More blood tests followed for my mom, this time looking at the anti-TTG IGA, a common and accurate screen for celiac disease. A normal value would have been less than 15. My mom’s results came in at 24.3.
That was enough to warrant scheduling an upper endoscopy and formal biopsy, still the gold standard of celiac diagnosis. The GI specialist, my mom noted, had observed atrophy of the lining of her duodenum (the first section of the small intestine) during the scope. Now it was just a matter of waiting for the biopsy results.
She got those results in a phone call while waiting to board an airplane in New York on her way to visit us in Colorado two weeks ago. One of the first things she said in the car on the way back to our house after I picked her up at the airport in Denver was, “The biopsy came back positive. I have celiac disease.”
“Welcome to the club!” I said.
A few nights later sitting at the kitchen table, I asked how much of an adjustment this would or wouldn’t be, getting diagnosed so late in life yet having a son and daughter-in-law who write gluten-free cookbooks.
“To be totally honest, getting diagnosed at this point in time under these circumstances was a great answer,” she told me. “The alternative, if this wasn’t it, wasn’t going to be a nice answer … hunting for something else to explain that low ferritin. That road was going to be far more scary and worrisome. This works, this is fixable, and I’ve learned so much over time watching you.”

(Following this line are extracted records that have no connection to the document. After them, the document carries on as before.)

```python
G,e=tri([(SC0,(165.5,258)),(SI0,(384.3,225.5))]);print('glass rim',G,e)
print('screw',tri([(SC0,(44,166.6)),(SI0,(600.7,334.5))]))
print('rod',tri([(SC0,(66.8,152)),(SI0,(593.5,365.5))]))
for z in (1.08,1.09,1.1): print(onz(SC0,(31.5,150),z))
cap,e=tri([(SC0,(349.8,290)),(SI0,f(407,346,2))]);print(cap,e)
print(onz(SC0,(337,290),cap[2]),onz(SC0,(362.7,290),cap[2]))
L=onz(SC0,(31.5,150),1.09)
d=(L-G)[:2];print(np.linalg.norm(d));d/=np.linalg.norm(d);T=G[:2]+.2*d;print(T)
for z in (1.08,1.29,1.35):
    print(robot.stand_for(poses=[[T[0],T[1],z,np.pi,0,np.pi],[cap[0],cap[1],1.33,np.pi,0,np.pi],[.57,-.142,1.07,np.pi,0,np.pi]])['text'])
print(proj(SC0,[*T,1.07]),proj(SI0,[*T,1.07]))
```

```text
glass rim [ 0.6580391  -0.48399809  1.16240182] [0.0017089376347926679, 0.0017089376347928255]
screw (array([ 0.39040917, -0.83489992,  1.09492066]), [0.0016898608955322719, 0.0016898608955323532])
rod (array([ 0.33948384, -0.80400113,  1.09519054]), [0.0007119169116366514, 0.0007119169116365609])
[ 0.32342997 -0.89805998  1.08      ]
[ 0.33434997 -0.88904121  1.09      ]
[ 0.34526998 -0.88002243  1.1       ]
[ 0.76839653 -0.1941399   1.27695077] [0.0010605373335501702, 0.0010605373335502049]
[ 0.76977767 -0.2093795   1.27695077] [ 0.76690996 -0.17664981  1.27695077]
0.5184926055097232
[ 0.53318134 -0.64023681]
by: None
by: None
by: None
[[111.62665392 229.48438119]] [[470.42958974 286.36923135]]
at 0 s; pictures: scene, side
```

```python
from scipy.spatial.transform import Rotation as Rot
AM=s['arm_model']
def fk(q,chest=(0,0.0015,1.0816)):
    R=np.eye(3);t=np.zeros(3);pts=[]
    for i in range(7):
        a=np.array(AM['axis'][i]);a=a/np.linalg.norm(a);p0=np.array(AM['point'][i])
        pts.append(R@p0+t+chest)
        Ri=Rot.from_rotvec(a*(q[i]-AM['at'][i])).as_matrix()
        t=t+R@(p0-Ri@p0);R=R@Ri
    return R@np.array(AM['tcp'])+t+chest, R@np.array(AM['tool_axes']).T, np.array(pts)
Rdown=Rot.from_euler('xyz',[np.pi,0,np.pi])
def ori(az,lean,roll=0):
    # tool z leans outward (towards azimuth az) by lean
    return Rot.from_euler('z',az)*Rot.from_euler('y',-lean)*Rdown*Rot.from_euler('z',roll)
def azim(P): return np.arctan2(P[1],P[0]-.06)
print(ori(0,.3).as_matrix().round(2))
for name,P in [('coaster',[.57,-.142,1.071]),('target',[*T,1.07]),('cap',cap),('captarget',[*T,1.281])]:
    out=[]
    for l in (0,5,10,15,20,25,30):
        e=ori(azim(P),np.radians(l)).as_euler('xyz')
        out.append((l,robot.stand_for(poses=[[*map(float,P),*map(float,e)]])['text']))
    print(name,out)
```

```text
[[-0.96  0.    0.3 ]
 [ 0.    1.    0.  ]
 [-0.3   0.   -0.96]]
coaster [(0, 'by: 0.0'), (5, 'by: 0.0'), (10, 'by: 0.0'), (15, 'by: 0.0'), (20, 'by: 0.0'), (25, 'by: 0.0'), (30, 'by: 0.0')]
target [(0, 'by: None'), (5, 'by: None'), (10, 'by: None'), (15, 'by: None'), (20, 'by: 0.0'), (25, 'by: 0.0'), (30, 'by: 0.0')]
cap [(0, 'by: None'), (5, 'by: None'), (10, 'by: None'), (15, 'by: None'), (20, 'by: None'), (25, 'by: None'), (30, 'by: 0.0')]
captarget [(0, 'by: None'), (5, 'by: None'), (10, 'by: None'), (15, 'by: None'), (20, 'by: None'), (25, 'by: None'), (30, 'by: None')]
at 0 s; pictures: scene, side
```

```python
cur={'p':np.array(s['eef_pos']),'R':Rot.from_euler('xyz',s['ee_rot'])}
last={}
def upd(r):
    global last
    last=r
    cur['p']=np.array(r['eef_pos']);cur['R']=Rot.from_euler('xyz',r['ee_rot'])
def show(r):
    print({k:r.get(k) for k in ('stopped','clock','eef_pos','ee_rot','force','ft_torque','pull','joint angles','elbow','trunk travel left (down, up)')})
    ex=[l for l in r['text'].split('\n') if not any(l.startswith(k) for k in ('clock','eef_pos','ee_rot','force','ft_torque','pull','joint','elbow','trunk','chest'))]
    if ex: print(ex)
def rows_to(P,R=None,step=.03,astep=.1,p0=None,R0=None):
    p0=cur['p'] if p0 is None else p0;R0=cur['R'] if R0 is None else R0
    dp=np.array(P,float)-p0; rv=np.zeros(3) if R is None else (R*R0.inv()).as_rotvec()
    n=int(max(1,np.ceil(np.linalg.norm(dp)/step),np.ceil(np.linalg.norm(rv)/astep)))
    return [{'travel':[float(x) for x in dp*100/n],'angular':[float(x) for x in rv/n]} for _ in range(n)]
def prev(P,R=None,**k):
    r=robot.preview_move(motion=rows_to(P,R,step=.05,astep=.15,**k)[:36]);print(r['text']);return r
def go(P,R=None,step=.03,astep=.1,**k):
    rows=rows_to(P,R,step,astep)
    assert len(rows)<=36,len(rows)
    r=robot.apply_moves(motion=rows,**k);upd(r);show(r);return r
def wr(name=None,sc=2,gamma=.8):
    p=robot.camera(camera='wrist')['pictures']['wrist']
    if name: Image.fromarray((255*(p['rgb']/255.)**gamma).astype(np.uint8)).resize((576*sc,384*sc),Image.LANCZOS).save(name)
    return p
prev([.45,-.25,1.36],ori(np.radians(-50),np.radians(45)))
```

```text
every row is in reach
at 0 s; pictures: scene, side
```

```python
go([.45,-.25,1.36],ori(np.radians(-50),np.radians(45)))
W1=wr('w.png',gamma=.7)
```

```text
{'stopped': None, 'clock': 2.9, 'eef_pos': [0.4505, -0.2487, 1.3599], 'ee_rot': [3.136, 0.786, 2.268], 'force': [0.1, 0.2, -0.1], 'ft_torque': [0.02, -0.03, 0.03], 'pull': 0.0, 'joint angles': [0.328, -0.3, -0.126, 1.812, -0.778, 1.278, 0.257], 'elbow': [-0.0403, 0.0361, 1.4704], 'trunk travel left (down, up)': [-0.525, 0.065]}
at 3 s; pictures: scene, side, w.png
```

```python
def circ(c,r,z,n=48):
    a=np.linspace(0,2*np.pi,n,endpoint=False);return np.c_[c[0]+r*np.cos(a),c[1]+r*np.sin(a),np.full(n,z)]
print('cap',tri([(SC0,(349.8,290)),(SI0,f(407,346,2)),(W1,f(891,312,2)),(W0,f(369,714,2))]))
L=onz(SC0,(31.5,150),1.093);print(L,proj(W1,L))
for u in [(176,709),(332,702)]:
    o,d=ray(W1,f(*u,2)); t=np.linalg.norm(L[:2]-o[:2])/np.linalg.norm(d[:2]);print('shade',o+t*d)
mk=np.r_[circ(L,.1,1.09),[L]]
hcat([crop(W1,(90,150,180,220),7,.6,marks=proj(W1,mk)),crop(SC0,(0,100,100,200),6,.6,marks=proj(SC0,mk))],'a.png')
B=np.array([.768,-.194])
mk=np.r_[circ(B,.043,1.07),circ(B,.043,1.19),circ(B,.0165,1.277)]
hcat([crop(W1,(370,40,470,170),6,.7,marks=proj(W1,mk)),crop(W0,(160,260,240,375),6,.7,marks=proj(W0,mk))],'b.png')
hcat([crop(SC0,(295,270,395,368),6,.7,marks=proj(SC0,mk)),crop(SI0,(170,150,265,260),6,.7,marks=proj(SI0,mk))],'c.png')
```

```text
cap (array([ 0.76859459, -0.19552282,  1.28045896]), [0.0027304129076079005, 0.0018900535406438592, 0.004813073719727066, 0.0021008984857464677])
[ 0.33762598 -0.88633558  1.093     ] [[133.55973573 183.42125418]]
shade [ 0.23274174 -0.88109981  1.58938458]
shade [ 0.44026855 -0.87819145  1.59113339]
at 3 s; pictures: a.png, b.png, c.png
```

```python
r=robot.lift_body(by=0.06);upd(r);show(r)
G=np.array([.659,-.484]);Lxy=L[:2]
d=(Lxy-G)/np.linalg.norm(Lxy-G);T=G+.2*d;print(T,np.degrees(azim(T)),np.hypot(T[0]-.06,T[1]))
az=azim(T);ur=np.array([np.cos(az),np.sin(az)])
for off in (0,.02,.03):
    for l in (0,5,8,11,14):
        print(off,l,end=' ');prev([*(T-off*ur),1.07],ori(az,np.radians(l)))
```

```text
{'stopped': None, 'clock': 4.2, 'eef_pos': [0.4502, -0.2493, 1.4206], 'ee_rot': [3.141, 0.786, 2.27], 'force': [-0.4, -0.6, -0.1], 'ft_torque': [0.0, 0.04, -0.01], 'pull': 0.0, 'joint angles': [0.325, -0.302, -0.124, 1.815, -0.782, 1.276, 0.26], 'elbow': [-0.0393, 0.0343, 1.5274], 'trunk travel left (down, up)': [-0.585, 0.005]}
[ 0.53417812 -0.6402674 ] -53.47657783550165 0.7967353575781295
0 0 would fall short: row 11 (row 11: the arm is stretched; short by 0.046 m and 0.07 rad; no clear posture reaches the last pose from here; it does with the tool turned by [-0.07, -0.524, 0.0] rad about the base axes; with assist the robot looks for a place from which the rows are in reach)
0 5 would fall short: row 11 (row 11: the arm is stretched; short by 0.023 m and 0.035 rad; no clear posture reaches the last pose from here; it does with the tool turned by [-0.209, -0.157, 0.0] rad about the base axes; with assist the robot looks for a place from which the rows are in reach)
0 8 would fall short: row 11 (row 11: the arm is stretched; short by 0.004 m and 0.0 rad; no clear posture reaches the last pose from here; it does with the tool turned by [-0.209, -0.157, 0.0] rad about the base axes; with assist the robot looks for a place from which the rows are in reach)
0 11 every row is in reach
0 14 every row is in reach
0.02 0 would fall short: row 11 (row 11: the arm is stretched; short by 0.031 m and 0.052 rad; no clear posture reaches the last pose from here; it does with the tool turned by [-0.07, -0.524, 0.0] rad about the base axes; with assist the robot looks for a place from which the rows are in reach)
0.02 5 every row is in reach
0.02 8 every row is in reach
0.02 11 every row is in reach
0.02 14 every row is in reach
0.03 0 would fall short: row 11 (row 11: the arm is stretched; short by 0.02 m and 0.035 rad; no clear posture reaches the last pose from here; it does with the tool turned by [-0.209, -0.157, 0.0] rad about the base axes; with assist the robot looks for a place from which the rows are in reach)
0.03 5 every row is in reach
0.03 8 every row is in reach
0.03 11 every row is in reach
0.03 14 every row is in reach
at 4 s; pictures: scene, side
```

Day to day, however, my mom is relatively asymptomatic, without the severe gastrointestinal symptoms that plague many with celiac disease, including me. That would pose its own challenge for her. “I’m going to have to make adjustments. With this firm diagnosis, I just can’t be ‘gluten-free.’ I have to be far more vigilant. To think that damage could be done and you don’t even know it, you have to be aware.”
She knows that recovery could take time. Her GI doc plans to retest the TTG antibodies in about three months to confirm those are dropping, and they expect the ferritin levels to recover slowly too, as her intestinal nutrient absorption improves.
In the meantime, our extended family becomes another anecdotal cautionary tale of the heightened celiac risk first-degree family members face. As National Celiac Awareness Month draws to a close later this week, talk to your family members about their risk, rather than your own celiac disease. The road to diagnosing additional cases of celiac disease in the family could start with something as simple as a basic blood screen during an annual physical they’d get anyway.